So the consciousness that is under examination in the Phenomenology proves to be a shared, communal consciousness, not just an ‘I’. And the examination of consciousness is itself carried out by a ‘we’. Phenomenology is thus not an activity of private introspection – a study by a solitary self of itself. It is on the contrary, as Hegel puts it, an ‘exoteric’ discipline: it is something that is publicly understandable. It traces an inexorable logic within consciousness, but one that is publicly understandable. It’s not esoteric or private in any way.
But can such a discipline be challenged by solipsism or scepticism? That depends. On the one hand, scepticism is itself undermined by phenomenology, for scepticism, of a radical Greek kind, is one of the shapes of consciousness that Hegel examines. It’s the penultimate shape of self-consciousness. But it proves unable to sustain its self-understanding and transforms itself into a new shape of self-consciousness. Such scepticism, Hegel claims, always seeks to undermine whatever it puts forward. Initially, it’s sceptical of the evidence of the senses on the basis of the abstract freedom of the self. But then it’s sceptical of that on the basis of the senses. So he says that the sceptic ends up like two naughty children squabbling with one another – one of whom says yes when the other says no – just for the sake of being stubborn.
In Hegel’s view, therefore, what’s going on in the sceptic is that there are in fact two selves bound together in one, but they can’t think of themselves together as one. One’s always replacing the other. I say this; but I say not this; then I say not not this, and so on. If, however, we render this implicit two-in-one explicit, we are taken on to a new shape of consciousness that is no longer that of scepticism. The logic of scepticism thus carries us forward to a new shape in which the two selves in the sceptic are no longer just two, but are explicitly bound together as two-in-one: the shape Hegel calls ‘the unhappy consciousness’. So, in Hegel’s view, scepticism undermines itself, and transforms itself into an ‘unhappy’ self, in the course of the Phenomenology.

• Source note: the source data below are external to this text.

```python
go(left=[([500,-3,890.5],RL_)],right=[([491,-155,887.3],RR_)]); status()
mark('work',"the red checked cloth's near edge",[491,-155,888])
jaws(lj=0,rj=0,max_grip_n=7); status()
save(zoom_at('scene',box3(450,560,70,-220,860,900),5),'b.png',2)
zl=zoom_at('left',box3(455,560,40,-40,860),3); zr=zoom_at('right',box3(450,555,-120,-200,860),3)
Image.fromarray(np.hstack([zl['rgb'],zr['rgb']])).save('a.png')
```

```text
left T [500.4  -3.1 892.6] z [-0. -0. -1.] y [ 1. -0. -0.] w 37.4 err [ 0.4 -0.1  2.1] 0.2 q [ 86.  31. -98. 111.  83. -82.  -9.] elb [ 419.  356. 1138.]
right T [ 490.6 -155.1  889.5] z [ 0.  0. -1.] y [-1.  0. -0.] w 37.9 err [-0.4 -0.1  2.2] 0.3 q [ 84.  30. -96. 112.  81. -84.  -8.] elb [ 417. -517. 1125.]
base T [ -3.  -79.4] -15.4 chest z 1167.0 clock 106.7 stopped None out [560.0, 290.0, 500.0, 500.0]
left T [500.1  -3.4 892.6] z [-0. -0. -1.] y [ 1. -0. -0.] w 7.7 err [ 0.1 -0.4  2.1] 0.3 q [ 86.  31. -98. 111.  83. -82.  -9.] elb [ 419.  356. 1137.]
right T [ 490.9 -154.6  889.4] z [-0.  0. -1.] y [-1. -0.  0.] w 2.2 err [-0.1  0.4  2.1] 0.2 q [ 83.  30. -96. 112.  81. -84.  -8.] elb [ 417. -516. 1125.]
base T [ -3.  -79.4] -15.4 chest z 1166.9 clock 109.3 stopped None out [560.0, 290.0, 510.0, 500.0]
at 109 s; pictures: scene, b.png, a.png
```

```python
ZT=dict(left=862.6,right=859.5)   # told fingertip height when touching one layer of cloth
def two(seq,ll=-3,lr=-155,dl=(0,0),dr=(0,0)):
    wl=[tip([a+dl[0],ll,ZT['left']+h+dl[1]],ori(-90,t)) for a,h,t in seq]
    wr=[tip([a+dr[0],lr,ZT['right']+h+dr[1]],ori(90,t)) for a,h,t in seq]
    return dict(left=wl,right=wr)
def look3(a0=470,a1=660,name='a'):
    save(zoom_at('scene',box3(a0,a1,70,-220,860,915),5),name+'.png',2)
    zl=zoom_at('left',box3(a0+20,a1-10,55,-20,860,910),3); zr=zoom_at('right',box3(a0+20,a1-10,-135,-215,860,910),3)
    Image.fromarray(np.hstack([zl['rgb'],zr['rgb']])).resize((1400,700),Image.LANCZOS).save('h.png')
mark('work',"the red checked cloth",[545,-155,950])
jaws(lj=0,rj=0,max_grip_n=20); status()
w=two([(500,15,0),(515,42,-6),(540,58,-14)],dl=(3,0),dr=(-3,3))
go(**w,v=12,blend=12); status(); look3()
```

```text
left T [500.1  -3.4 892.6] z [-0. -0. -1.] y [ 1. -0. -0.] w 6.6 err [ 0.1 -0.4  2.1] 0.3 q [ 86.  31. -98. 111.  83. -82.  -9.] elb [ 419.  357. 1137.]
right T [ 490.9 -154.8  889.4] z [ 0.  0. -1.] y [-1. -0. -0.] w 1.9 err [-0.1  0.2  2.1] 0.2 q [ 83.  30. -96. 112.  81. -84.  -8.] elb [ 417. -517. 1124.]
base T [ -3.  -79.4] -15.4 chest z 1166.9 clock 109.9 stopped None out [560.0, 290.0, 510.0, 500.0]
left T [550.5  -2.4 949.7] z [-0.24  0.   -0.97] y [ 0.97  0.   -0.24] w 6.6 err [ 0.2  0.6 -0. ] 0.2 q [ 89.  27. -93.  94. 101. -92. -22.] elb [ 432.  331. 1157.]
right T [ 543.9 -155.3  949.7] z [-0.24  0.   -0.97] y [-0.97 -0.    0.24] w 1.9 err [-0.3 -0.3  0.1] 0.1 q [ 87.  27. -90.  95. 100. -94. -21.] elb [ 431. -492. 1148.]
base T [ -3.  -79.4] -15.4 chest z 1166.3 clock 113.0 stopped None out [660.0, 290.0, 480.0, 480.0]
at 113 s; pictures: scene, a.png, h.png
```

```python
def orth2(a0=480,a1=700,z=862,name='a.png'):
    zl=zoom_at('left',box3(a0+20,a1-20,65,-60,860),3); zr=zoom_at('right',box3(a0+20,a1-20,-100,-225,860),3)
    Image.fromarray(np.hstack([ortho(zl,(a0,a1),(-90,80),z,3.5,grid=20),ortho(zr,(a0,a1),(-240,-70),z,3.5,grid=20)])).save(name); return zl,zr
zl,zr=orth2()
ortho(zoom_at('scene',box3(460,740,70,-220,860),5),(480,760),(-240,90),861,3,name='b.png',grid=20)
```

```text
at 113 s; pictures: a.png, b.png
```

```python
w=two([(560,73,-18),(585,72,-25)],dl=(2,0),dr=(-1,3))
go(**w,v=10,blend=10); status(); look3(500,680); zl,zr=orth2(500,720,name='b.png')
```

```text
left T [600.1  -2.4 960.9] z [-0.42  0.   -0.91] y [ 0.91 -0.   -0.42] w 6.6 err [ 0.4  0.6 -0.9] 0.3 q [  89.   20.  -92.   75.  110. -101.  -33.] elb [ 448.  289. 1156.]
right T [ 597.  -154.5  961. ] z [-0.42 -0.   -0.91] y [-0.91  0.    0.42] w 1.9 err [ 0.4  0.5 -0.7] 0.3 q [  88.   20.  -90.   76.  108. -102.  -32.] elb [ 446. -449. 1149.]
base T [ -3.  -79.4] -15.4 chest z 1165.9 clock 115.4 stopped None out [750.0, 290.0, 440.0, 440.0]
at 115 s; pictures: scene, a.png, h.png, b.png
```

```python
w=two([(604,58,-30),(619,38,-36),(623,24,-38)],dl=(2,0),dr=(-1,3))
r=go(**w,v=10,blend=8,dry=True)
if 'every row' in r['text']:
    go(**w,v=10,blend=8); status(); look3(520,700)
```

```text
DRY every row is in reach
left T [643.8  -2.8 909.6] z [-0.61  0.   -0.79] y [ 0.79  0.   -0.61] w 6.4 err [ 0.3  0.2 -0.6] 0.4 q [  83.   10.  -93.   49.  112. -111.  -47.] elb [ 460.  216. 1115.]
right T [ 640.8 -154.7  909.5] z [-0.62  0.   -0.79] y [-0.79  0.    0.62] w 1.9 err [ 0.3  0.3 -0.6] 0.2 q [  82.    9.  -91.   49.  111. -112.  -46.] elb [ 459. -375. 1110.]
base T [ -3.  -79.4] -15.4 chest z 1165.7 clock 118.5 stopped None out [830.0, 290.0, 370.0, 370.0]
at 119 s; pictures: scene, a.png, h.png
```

Furthermore, solipsism undermines itself as well. If we look at the start of phenomenology, you could say that sense-certainty is trying to be just itself, and so is trying to be solipsistic, if not sceptical – it is saying, as it were, ‘I know this, everyone keep out, it’s just me and this’. But Hegel thinks that the very immediacy of that experience turns it into something vacuous and universal. Consciousness thus can’t get the specificity it wants, and so it retreats back into what ‘I’ mean by this, but this doesn’t capture the specificity it seeks either: for if I just say ‘I’ and focus on what ‘I’ mean, I turn myself into the same ‘I’ that you are, and so I haven’t specified anything about me. I can’t capture the specificity of my object, therefore, by simply insisting that it is what ‘I’ mean by this, for the thought of ‘I’ is indeterminate: it doesn’t pick out me in particular. Here, I think, you’ve got the seeds of an argument against a form of solipsism. If solipsism withdraws completely out of any public discourse into the immediacy of itself, it ends up not being immediately itself at all, but an ‘I’ just like any other self: completely empty and vacuous.
So there are arguments in the Phenomenology against both scepticism and solipsism. On the other hand, Hegel also recognises that what he calls the ‘barren ego’ may not be persuaded by such phenomenological arguments. In that case, Hegel thinks, however strong one’s arguments may be, if someone insists on solipsism or scepticism – just as if someone insists that 2 + 2 = 5 – then you have to leave them to it. Hegel argues that the ‘solipsism’ of sense-certainty proves to be empty and indeterminate and that scepticism turns itself into an unhappy consciousness, and he clearly regards the logic that leads to these conclusions as compelling. But his aim is not to persuade every last person that he’s right. There’s a lot you can say to challenge the sceptic’s point of view, but if ultimately the sceptic insists on that point of view, then there’s not much you can do except leave the sceptic to his insistence and see how he gets on.
In one sense, however, you can regard the Phenomenology itself as a work of scepticism. Not stubborn, wilful scepticism, but what Hegel calls ‘sich vollbringender Skeptizismus’ (self-completing scepticism). The relation to Descartes is interesting. Think of Descartes’ first Meditation as taking a set of ordinary assumptions such as ‘I can rely on what I see’, ‘I’ve got a body’, ‘there is a God’, and as gradually whittling those assumptions away. The Phenomenology is also the process of gradually and sceptically undermining certain standpoints that we take to be obvious: I’m here and the world is there; the world is made up of things with different properties; selves are essentially distinct from one another. There is, however, an important difference between Cartesian and Hegelian scepticism. In Descartes’ first Meditation the scepticism is driven forward by the doubting self, not by the ordinary assumptions themselves. In Hegel’s phenomenology, by contrast, each shape of consciousness is subjected to an immanent scepticism, so the whole work turns out to the process of immanently self-induced scepticism about our ordinary assumptions – a work that eventually leads beyond such scepticism itself to philosophy.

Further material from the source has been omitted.